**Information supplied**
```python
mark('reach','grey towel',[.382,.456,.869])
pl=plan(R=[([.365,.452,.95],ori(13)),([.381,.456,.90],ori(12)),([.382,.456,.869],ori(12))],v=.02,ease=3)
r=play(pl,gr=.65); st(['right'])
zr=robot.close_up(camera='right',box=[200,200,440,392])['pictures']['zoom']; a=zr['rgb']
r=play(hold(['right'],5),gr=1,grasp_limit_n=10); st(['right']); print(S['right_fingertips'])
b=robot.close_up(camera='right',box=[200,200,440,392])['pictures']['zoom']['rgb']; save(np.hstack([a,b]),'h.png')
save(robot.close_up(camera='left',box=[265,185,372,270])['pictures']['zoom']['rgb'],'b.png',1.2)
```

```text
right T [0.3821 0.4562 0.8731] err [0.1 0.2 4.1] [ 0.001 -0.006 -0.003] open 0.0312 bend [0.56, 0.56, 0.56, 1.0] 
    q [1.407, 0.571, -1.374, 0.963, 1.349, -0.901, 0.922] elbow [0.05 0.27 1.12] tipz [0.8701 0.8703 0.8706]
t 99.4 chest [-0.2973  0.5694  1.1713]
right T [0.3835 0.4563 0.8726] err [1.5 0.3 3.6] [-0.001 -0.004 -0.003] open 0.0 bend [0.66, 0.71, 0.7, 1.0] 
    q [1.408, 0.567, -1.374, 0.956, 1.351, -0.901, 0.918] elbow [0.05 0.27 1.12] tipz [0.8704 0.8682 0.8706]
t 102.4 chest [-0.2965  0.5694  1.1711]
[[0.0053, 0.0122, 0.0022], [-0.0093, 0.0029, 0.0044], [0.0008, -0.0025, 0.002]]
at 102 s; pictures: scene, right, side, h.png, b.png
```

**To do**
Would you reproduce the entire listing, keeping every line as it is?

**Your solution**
```python
mark('reach','grey towel',[.382,.456,.869])
pl=plan(R=[([.365,.452,.95],ori(13)),([.381,.456,.90],ori(12)),([.382,.456,.869],ori(12))],v=.02,ease=3)
r=play(pl,gr=.65); st(['right'])
zr=robot.close_up(camera='right',box=[200,200,440,392])['pictures']['zoom']; a=zr['rgb']
r=play(hold(['right'],5),gr=1,grasp_limit_n=10); st(['right']); print(S['right_fingertips'])
b=robot.close_up(camera='right',box=[200,200,440,392])['pictures']['zoom']['rgb']; save(np.hstack([a,b]),'h.png')
save(robot.close_up(camera='left',box=[265,185,372,270])['pictures']['zoom']['rgb'],'b.png',1.2)
```

```text
right T [0.3821 0.4562 0.8731] err [0.1 0.2 4.1] [ 0.001 -0.006 -0.003] open 0.0312 bend [0.56, 0.56, 0.56, 1.0] 
    q [1.407, 0.571, -1.374, 0.963, 1.349, -0.901, 0.922] elbow [0.05 0.27 1.12] tipz [0.8701 0.8703 0.8706]
t 99.4 chest [-0.2973  0.5694  1.1713]
right T [0.3835 0.4563 0.8726] err [1.5 0.3 3.6] [-0.001 -0.004 -0.003] open 0.0 bend [0.66, 0.71, 0.7, 1.0] 
    q [1.408, 0.567, -1.374, 0.956, 1.351, -0.901, 0.918] elbow [0.05 0.27 1.12] tipz [0.8704 0.8682 0.8706]
t 102.4 chest [-0.2965  0.5694  1.1711]
[[0.0053, 0.0122, 0.0022], [-0.0093, 0.0029, 0.0044], [0.0008, -0.0025, 0.002]]
at 102 s; pictures: scene, right, side, h.png, b.png
```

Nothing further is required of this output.